Drosophila medium consisted of 0.7% agar, 10% glucose, 4.5% corn powder, and 4% dry yeast. C and THC in EtOH were added to melted aliquots of medium at final concentrations of 0, 20, 50, and 150 μM (5% EtOH). EtOH alone was used as a control. Fresh medium was prepared weekly. For survival assays, newly eclosed flies were maintained at 20 flies/vial on standard laboratory food at 25°C. Flies were transferred to fresh vials every 2-3 days and scored for survival. Each experiment was conducted with at least 200 flies of each genotype. All the analyses of life span are summarized in Table 1.

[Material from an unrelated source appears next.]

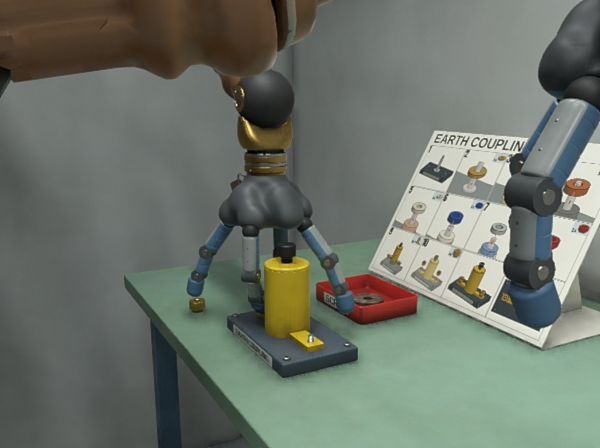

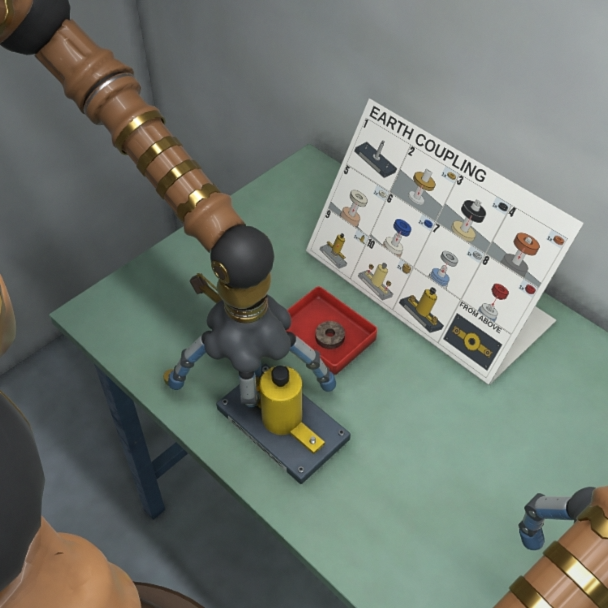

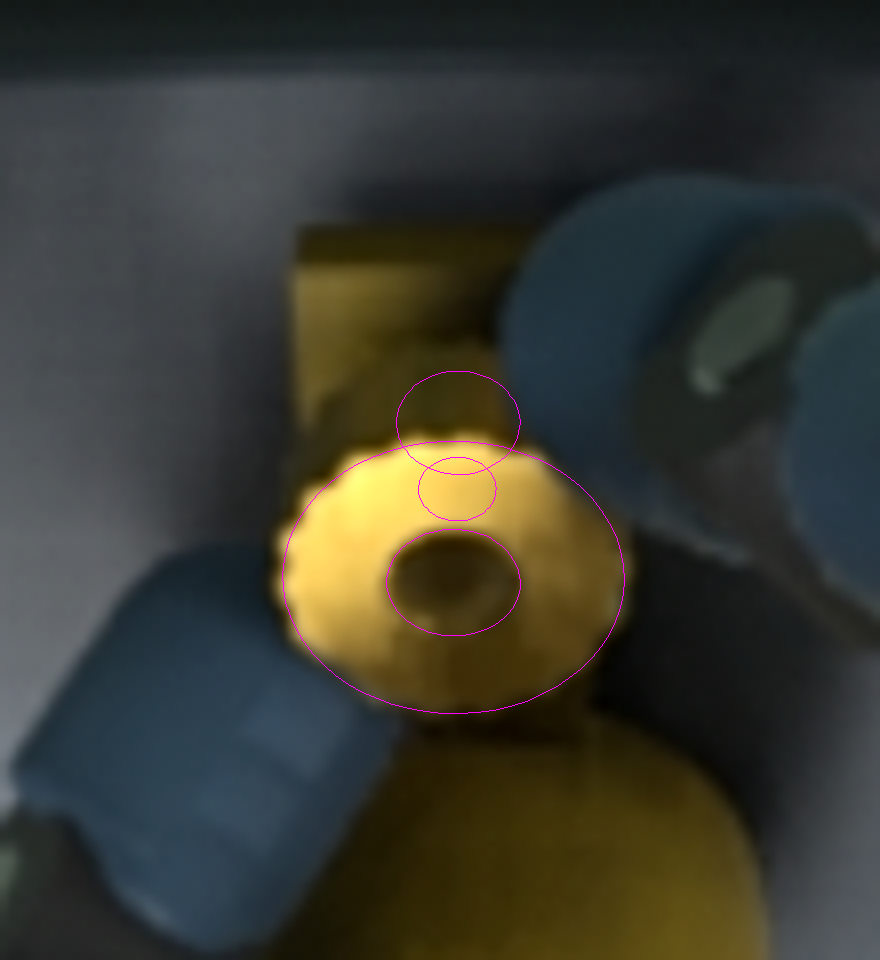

Anti-oxidative stress analysis
To induce the oxidative stress response in Drosophila, adult flies (1 week old) were exposed to 7.5 mM paraquat. Twenty flies were starved in vials containing 2 ml of 1% agar for 6 h before paraquat treatment. Flies were then transferred to vials containing 1% agar with 7.5 mM paraquat (methyl viologen, Sigma, St. Louis, USA) and 5% sucrose. Data are presented as mean ± standard error.
Statistical analysis
Significant differences between groups in all experiments were determined by Kaplan-Meier survival analysis using the biostatistics software GraphPad Prism 5. Curves were compared using the log-rank test. A p value < 0.05 was considered significant.
SUPPLEMENTAL FIGURES
Acknowledgments
We gratefully thank Drs. E. Hafen, S.L. Helfand, and P.F. Lasko, as well as the Drosophila Stock Center (Kyoto Institute of Technology, Japan), for gifts of Drosophila strains. We also thank Dr. Yanagino for gifts of reagents for biochemical analyses and for helpful advice. This work was supported in part by grants from the Novartis Foundation (Japan) for the Promotion of Science (A.M.), Grant-in-Aid from the Ministry of Education and Scientific Research for Priority Areas (Y.-M.L. and L.T.), the Ministry of Health, Labor, and Welfare for Comprehensive Research on Aging and Health (W.M.), and Health Sciences of National Institute of Biomedical Innovation (Japan) for the Promotion of Fundamental Studies (W.M.).
Glossary
- THC
tetrahydrocurcumin
- C
curcumin
- ROS
reactive oxygen species
- FOXO
O-type forkhead domain transcription factor
- MnSOD
Mn superoxide dismutase
- RES
resveratrol
- DAPI
4′,6-diamidino-2-phenylindole dihydrochloride
- CR
caloric restriction
- PKB
protein kinase B)
- IGF
insulin growth factor
Footnotes
The authors of this manuscript have no conflict of interest to declare.